My husband (38) and I (36) have been together for 8 years. We have a 5 year old son, and he's been the only father figure my 12 yo daughter has had since she was 4. I've been telling him from the very beginning that I needed to have the surgery done to remove my ovaries and fallopian tubes, due to my BRCA status, and prior breast cancer (Triple neg, stage 2 no node involvement, chemo and double mastectomy with reconstruction, cancer free for 10 years this upcoming March.) My paternal grandmother died of ovarian cancer at 39 yo, so I definitely didn't want to go against medical advice and refuse to have the surgery. They told me after my cancer treatment I needed to have it done when I turned 30 or was done with having children. A specialist in BRCA patients later told me I could wait until 35.

I've been telling my husband all along that this surgery would induce menopause, and tried my best to warn him about the side effects and what that might mean for him, especially regarding our sex life. Unfortunately, I was not myself aware of how significant the symptoms would be, and as a result, I was unprepared and thus unable to sufficiently prepare him.

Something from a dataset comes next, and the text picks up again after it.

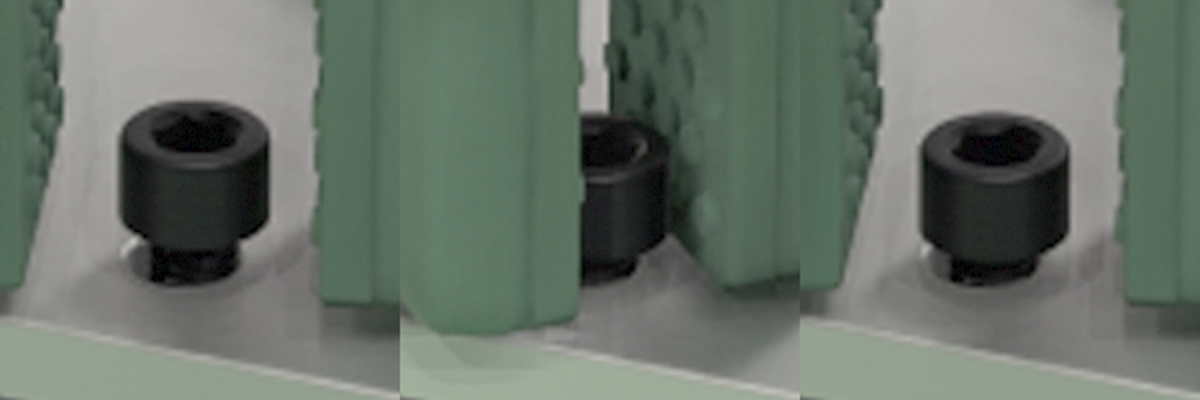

I didn't mean to go on so long, sorry, I'll get to the main question. I've been unable as of yet to get any kind of HRT for my menopausal symptoms, and sex is now excruciatingly painful for me, in addition to the absolute lack of desire, no libido to speak of.

I've had conversations with my husband about it  . To his credit, he has tried to be understanding. His idea of being accommodating is only asking me for physical intimacy every couple weeks.

Am I unreasonable for wanting him  to stop entirely? I know he has needs, yes, but there are alternatives for him. I don't have another option, and I am not exaggerating about the amount of pain sex causes, it's severe, even with lubrication and every attempt at gentleness and slowness.

I had my surgery in March. We had sex approximately 2 weeks ago and now he's started asking me again. I'm doing everything I can to try to find a doctor who will work with me to get HRT, but it's not going well or quickly.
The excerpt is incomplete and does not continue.